We tend to have stereotypes associated with each genre. Fantasy works have knights and magic and wizards and White people . Science fiction works have space ships and humanoid aliens and psychics and White people (with the occasional Black person or Asian person thrown in for diversity's sake). Horror has slutty hot White girls, the occasional Black man who lives on borrowed time with death watching the clock at the beginning of the movie, stupid White guys, and a virginal, blond-haired blue-eyed Final Girl. These are gross oversimplifications, but these are the common stereotypes. Sometimes they get subverted; for instance, the Final Girl dies second (Because the Black guy always dies first) or you'll run across a science fiction series that *gasp* doesn't include space ships, but at the end of the day, when someone thinks of these genres, those stereotypes are likely going to be the first things in their minds, even if they step back later and go "oh, but wait, I can think of a half-dozen exceptions..."

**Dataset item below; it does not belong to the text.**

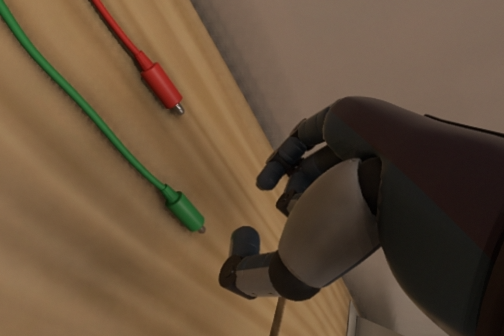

These stereotypes do not help, because they give the illusion of clearly defined boundaries between the genres. Even if one story after another has disabused readers of these notions, they persist. And the reason they persist is because of the codifiers of these genre conventions loom large in the popular imagination: for fantasy, it was Lord of the Rings. For science fiction, it was Star Trek. For horror it was likely Scream or, going back further, Friday the 13th. Never mind that they represent only one aspect of the supergenre: LotR being "epic fantasy" while Star Trek is "space opera" and Friday the 13th is a "slasher movie". These codifiers serve as clear markers as to where their genres stand; setting in stone the tropes of their genre.

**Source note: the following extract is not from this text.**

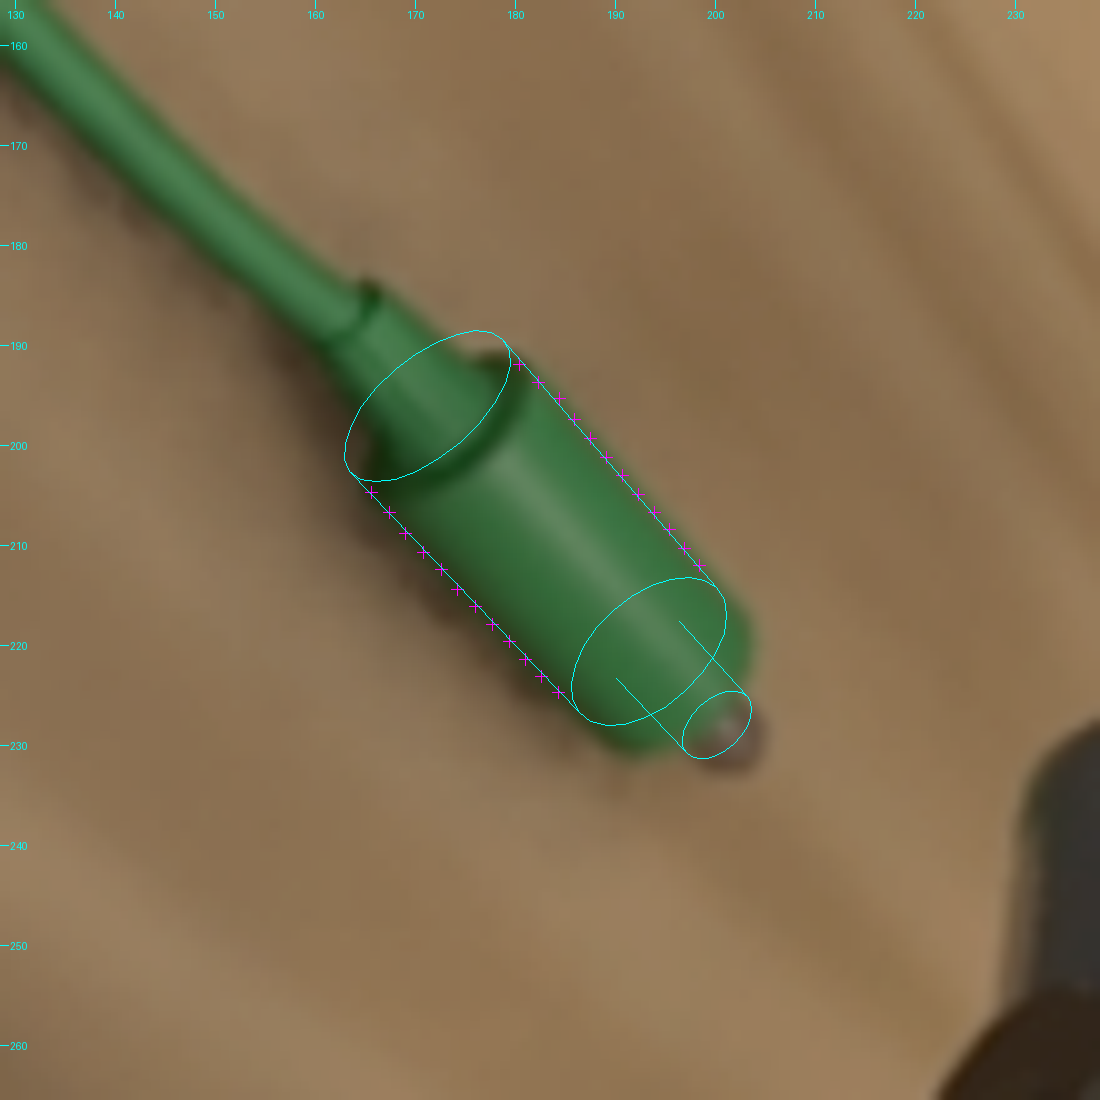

And the further out from them you move, the more murky things become. If you add some conventional horror tropes to science fiction, you get things like Aliens and The Thing. If you add some existential horror tropes to fantasy literature with just a dash of science fiction, you get the works of Lovecraft, in particular, the Cthulhu Mythos. If you throw science fiction and fantasy together in the same room together, you get a bastard child that's a whole genre itself: science fantasy. This science fantasy genre includes it's own half-dozen or so subgenres, like "planetary romance," "pulp space opera" and the "dying planet" genre, among others. Examples include - Edgar Rice's Barsoom books, Star Wars and the D&D setting Dark Sun, for each genre (in order).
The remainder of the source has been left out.